A new project underway by the International Pacific Halibut Commission aims to identify potential methods for protecting hook-caught fish from whale depredation, plus catch protection designs for use in current longline fishing techniques.
Funding from the NOAA Fisheries includes $99,700 to the IPHC for a gear-based approach study on catch protection as a means for minimizing whale depredation in longline fisheries. When whales find and eat hooked fish from the longliners it results in venue loss for harvesters and also puts whales at risk of injury or entanglement in fishing gear.
The study draws on the collective expertise of fishery participants and scientists to identify methods of preventing depredation in Alaska longline fisheries, with testing of the most promising methods in the field.
NOAA has allocated $403,692 for two projects for the West Coast, with funding going to the Pacific States Marine Fisheries Commission, or PSMFC.
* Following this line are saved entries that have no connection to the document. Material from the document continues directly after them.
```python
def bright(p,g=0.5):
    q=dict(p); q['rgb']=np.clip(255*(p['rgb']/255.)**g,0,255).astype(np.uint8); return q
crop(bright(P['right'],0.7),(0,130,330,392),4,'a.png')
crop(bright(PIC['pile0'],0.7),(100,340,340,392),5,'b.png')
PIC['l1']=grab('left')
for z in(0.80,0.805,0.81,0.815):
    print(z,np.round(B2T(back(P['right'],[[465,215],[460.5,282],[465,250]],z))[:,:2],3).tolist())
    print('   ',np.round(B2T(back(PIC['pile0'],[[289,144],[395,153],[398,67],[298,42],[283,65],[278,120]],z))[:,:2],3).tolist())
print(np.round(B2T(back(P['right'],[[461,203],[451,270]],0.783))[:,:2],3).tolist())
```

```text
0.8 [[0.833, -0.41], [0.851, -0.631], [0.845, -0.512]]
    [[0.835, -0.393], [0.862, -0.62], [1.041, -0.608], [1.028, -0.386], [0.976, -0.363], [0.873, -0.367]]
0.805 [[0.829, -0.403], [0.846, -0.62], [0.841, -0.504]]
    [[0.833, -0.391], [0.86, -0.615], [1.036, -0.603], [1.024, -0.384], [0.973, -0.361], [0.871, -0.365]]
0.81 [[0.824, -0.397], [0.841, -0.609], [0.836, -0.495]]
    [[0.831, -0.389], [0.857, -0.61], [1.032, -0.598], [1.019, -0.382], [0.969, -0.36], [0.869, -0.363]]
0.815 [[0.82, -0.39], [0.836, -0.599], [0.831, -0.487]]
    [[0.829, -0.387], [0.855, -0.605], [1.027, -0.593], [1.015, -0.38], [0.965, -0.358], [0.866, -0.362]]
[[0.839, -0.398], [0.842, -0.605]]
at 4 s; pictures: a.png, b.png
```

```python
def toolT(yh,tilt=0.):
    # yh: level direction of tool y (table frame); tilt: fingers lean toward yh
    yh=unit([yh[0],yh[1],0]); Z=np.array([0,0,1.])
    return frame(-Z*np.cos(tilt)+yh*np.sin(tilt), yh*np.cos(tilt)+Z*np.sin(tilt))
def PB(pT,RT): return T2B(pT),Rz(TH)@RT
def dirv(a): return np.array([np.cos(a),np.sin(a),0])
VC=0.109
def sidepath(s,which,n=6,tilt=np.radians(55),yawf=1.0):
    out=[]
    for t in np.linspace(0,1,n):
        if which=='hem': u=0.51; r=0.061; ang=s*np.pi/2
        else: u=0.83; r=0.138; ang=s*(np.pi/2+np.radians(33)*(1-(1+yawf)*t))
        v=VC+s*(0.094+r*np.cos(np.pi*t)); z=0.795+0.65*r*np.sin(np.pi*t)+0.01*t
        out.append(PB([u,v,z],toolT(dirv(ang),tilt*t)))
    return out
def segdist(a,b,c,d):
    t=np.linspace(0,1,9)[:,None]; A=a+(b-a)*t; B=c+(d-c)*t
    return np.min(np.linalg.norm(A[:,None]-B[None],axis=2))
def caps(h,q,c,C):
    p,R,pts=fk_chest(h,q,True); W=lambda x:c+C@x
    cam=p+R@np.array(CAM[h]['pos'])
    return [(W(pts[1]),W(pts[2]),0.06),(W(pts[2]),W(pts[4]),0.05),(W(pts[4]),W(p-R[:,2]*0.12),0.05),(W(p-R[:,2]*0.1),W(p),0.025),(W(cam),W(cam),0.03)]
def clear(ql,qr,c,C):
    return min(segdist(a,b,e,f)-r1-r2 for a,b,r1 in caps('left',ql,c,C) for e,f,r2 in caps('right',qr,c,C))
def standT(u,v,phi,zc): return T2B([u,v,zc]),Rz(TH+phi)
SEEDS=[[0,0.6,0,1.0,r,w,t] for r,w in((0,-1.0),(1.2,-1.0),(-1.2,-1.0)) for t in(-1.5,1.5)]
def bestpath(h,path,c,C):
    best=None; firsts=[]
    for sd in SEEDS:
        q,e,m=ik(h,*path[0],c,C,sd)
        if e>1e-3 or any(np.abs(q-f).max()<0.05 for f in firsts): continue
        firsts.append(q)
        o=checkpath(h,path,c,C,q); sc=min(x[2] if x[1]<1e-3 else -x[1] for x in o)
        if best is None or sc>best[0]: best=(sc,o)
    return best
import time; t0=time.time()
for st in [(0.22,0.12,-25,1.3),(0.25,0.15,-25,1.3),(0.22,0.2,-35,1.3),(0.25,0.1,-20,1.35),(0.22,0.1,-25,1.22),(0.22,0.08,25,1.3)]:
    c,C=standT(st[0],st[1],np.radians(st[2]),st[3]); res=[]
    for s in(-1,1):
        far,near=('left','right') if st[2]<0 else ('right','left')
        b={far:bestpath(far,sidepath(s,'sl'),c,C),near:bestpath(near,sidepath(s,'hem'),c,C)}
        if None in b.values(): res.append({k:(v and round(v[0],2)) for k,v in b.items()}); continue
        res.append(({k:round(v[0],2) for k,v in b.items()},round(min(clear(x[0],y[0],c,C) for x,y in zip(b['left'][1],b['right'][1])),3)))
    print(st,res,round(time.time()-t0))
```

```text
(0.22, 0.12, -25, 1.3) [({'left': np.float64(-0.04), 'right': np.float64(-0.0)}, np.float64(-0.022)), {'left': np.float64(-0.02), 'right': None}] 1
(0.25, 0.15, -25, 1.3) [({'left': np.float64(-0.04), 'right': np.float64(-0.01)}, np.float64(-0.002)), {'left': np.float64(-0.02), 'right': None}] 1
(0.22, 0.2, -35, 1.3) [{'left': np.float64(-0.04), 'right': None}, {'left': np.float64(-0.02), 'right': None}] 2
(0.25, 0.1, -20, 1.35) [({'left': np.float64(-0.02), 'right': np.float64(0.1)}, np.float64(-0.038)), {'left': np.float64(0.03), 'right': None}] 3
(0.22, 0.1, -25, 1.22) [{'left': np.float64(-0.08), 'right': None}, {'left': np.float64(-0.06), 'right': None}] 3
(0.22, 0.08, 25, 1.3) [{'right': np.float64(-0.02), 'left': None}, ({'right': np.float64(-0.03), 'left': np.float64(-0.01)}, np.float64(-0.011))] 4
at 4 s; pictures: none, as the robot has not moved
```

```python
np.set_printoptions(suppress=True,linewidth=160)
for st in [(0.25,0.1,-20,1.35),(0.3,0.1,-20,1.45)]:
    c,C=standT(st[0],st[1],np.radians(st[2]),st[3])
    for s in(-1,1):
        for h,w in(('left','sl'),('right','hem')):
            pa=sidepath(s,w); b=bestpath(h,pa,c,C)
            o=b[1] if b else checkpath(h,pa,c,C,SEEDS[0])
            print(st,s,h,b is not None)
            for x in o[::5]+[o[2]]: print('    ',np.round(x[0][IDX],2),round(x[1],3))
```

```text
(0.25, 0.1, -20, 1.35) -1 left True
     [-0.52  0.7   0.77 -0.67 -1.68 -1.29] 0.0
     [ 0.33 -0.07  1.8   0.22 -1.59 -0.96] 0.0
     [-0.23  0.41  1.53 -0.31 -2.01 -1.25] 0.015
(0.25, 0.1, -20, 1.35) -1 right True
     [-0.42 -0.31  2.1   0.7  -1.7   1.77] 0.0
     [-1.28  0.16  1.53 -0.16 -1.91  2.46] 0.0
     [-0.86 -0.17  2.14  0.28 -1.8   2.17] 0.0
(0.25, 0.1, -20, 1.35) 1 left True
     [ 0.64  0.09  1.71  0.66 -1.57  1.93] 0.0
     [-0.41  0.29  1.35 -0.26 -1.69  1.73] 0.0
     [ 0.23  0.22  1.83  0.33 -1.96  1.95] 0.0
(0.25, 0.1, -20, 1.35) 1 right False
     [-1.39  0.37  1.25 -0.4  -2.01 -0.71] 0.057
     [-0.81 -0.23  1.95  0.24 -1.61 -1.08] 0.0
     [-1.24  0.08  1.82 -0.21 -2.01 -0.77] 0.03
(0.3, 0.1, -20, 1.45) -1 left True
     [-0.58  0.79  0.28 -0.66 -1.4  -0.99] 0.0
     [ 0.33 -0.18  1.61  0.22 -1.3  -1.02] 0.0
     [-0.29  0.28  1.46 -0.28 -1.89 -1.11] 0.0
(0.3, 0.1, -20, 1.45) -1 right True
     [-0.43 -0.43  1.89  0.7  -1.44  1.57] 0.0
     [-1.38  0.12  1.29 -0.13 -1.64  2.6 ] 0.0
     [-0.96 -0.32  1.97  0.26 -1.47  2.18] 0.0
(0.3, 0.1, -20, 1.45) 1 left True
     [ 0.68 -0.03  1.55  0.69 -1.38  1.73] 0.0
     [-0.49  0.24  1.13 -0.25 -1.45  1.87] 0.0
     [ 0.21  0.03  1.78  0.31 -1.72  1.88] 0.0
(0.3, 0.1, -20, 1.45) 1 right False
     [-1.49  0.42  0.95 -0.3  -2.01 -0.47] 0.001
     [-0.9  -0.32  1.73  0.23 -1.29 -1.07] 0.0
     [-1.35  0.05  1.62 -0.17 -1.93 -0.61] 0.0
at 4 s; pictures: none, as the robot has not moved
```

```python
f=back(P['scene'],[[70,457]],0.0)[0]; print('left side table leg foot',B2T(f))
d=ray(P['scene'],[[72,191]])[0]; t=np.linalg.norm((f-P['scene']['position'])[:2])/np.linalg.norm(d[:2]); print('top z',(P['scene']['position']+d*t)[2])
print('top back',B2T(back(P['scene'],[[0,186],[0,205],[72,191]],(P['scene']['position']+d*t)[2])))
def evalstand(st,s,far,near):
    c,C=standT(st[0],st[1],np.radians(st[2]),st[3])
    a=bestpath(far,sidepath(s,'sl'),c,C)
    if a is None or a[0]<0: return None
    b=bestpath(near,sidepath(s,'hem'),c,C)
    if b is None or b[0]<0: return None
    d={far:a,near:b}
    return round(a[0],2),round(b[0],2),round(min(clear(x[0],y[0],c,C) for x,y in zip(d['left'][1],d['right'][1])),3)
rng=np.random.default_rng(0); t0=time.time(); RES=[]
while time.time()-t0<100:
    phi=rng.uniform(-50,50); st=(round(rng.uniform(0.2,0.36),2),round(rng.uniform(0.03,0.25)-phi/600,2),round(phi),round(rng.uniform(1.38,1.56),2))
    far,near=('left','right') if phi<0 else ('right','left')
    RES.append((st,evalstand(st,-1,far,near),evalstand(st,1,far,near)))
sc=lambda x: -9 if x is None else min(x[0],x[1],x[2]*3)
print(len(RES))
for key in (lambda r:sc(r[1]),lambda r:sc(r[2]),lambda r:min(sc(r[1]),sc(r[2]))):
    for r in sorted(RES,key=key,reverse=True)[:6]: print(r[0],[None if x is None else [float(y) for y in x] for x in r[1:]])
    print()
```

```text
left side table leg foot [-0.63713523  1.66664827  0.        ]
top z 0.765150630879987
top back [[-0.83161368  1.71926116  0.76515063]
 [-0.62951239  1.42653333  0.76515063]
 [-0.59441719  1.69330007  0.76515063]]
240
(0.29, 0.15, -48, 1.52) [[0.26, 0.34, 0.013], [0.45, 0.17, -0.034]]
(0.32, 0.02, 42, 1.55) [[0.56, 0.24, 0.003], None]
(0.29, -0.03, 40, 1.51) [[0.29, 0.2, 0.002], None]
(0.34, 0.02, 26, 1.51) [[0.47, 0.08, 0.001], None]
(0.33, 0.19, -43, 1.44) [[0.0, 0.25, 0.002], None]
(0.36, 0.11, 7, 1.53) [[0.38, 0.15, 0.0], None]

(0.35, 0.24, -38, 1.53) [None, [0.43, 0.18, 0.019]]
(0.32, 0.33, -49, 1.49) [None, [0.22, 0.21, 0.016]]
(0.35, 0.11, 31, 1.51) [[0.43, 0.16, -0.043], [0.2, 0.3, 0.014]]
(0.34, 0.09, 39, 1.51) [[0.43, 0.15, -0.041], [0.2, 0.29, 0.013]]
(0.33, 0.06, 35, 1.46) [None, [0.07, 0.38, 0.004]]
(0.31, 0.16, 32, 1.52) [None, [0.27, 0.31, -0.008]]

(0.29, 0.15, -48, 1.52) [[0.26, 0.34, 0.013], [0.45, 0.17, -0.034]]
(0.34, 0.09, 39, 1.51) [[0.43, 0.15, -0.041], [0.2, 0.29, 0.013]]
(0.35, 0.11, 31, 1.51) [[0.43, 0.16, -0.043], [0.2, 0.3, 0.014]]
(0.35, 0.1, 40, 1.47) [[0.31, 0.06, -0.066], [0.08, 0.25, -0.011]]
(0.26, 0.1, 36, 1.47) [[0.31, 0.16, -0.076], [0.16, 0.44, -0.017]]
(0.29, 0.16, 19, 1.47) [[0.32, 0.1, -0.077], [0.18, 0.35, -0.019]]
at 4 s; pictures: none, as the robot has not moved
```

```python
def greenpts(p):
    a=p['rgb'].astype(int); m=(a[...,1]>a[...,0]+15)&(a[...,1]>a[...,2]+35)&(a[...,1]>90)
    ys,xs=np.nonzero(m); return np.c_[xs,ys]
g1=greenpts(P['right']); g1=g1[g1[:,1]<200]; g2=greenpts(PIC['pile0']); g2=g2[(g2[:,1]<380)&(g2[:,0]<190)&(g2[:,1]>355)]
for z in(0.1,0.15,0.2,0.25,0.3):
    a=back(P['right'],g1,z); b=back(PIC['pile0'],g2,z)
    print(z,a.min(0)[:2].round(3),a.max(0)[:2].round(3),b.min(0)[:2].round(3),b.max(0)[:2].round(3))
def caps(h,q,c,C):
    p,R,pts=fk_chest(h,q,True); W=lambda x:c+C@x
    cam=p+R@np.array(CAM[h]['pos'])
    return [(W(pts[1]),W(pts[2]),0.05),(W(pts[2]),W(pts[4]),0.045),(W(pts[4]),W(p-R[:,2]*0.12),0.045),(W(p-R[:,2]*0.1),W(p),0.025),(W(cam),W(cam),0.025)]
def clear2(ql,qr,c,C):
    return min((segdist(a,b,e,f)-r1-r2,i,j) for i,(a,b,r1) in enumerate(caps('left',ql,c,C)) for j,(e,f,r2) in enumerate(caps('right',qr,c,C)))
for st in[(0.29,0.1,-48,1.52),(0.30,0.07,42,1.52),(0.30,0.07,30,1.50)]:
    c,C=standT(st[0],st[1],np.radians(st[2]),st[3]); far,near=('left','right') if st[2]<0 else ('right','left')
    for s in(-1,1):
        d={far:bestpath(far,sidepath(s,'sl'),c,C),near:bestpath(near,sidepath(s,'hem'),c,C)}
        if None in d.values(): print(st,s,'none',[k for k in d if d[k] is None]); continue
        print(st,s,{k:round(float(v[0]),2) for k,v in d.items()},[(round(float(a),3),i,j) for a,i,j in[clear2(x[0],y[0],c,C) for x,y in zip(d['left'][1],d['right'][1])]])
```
One $157,897 project will test modified circle hooks to reduce yelloweye rockfish bycatch in the West Coast directed Pacific halibut longline fishery. High levels of yelloweye rockfish bycatch could result in management measures that would limit fishery participants’ access to halibut, and could hinder rebuilding status of stocks, NOAA officials noted.
Another $245,797 grant to the PSMFC is for artificial illumination of trawl gear components to reduce Pacific halibut bycatch in West Coast and Alaska bottom trawl fisheries. That study will test whether adding lights to fishing gear can help Pacific halibut avoid capture in bottom trawl fisheries that target other species.
NOAA also allocated additional funds to the New England Aquarium Corp for porbeagle shark research; to Delaware State University for Atlantic Monkfish bycatch reduction; to the Sea Mammal Education Learning Technology Society for research on lobster and gillnet gear in the Gulf of Maine; and to LobsterLift LLC to reduce whale entanglements in the lobster fishery.